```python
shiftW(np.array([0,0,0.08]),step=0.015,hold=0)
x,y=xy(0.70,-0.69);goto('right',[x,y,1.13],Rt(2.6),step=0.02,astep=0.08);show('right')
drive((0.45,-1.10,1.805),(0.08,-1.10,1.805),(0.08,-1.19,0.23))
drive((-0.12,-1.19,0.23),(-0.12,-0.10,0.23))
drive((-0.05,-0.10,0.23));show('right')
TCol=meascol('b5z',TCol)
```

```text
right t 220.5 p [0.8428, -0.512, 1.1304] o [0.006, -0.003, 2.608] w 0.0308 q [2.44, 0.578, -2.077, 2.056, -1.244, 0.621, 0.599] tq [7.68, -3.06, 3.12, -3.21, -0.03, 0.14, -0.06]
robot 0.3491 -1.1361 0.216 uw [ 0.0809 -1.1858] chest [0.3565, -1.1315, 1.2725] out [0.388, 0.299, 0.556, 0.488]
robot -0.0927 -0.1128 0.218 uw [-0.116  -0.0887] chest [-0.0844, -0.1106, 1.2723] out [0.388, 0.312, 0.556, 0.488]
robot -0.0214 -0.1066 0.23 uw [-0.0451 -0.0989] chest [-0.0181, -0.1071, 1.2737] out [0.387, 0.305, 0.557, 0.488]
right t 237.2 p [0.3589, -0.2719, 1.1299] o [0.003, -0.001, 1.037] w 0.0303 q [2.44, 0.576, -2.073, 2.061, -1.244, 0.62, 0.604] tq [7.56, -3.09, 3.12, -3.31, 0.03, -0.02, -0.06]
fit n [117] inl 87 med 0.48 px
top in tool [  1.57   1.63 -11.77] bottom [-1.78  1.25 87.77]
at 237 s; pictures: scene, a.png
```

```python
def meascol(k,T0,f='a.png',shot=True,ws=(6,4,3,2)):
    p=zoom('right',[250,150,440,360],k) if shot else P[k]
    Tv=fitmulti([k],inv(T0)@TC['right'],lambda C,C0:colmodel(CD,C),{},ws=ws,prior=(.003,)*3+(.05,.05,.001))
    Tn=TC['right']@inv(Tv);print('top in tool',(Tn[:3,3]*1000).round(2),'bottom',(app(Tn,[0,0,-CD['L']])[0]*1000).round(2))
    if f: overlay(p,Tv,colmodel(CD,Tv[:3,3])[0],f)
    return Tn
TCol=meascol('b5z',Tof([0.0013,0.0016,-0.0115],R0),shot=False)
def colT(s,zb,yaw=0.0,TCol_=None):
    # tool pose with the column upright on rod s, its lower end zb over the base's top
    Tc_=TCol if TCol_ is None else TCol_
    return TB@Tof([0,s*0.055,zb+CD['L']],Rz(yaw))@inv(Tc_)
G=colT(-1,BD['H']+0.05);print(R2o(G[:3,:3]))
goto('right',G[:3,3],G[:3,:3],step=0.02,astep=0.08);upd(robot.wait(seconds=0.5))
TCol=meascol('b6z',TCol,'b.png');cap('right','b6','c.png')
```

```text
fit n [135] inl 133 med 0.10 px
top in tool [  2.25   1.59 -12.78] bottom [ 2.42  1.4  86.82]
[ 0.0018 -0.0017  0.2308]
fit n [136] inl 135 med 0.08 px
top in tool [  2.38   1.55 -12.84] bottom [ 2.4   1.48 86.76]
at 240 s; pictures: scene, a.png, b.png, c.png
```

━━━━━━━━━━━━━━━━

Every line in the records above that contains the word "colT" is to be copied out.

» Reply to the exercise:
def colT(s,zb,yaw=0.0,TCol_=None):
G=colT(-1,BD['H']+0.05);print(R2o(G[:3,:3]))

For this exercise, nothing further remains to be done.